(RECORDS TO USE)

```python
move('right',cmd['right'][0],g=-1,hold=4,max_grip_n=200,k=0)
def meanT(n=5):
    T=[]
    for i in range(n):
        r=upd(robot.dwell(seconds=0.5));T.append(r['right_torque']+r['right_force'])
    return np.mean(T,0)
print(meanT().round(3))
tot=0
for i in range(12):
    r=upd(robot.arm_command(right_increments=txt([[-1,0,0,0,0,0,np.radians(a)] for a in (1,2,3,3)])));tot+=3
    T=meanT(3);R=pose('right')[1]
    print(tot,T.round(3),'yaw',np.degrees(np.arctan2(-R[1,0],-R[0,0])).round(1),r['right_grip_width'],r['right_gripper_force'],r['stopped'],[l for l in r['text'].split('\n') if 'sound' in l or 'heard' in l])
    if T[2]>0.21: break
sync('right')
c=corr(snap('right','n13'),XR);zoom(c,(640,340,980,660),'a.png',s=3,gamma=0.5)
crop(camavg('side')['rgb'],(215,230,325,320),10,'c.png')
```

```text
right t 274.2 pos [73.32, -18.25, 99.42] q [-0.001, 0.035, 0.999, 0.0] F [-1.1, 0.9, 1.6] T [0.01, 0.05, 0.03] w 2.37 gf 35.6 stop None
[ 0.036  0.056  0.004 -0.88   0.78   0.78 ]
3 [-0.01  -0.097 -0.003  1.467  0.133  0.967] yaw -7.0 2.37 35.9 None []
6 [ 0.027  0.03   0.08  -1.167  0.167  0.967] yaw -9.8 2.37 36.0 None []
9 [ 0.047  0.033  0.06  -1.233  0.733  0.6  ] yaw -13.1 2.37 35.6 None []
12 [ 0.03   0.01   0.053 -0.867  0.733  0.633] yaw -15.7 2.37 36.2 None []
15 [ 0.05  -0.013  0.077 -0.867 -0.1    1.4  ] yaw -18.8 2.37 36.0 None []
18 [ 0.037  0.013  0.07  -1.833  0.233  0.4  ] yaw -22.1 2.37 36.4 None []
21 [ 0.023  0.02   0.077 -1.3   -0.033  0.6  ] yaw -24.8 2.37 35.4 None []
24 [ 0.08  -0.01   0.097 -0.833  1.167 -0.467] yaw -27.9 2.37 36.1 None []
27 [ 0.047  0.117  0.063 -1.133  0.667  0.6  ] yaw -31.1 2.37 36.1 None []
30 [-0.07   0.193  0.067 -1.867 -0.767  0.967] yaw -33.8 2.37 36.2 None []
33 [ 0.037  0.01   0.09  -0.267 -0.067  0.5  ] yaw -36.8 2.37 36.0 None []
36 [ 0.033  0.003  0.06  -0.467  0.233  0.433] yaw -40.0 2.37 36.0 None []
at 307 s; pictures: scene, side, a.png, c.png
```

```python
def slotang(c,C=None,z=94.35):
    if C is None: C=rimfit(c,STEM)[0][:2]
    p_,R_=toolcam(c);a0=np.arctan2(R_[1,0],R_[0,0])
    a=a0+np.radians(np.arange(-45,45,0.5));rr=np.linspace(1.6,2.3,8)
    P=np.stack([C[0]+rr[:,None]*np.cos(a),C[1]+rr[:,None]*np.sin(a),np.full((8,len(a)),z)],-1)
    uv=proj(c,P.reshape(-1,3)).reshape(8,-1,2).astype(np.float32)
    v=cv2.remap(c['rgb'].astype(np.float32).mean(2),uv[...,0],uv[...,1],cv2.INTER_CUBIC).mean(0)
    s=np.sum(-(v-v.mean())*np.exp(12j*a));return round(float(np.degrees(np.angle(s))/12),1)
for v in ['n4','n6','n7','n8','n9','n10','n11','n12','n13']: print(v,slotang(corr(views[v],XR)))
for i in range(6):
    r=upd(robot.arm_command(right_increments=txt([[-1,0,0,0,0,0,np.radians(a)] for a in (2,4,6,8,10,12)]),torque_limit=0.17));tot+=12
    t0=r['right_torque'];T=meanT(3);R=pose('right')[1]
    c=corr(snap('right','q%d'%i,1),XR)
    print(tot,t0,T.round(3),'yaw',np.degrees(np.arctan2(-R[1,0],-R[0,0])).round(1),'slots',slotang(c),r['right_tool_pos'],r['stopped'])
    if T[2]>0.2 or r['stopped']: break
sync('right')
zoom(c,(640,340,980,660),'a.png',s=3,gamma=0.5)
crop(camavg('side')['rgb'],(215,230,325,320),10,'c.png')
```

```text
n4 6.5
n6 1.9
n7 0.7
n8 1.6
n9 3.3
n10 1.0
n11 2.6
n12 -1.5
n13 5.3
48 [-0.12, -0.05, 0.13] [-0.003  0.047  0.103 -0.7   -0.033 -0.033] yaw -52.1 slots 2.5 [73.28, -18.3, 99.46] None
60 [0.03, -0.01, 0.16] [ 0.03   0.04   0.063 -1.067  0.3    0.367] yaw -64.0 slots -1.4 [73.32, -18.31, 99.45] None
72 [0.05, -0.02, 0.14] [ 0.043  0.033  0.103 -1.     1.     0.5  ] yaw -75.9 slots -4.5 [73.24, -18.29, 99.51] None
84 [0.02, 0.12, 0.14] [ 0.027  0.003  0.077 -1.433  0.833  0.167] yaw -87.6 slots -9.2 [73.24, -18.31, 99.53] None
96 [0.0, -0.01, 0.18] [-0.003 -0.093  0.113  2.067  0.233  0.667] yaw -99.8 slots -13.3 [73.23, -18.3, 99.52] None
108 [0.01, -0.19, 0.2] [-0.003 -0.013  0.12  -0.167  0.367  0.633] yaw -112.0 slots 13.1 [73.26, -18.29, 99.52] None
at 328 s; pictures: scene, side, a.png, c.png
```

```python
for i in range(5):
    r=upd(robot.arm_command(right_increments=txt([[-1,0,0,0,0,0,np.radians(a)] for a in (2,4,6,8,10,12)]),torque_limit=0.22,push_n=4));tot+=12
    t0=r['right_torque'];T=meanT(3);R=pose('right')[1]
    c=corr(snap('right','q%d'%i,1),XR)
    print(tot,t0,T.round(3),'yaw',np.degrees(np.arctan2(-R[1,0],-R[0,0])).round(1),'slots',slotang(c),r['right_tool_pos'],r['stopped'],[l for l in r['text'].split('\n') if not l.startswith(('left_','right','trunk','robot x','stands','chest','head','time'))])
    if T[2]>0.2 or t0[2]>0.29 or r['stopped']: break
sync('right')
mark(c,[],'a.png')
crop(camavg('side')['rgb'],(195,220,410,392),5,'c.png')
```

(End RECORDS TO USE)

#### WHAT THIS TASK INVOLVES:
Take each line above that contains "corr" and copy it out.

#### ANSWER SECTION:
c=corr(snap('right','n13'),XR);zoom(c,(640,340,980,660),'a.png',s=3,gamma=0.5)
for v in ['n4','n6','n7','n8','n9','n10','n11','n12','n13']: print(v,slotang(corr(views[v],XR)))
    c=corr(snap('right','q%d'%i,1),XR)
    c=corr(snap('right','q%d'%i,1),XR)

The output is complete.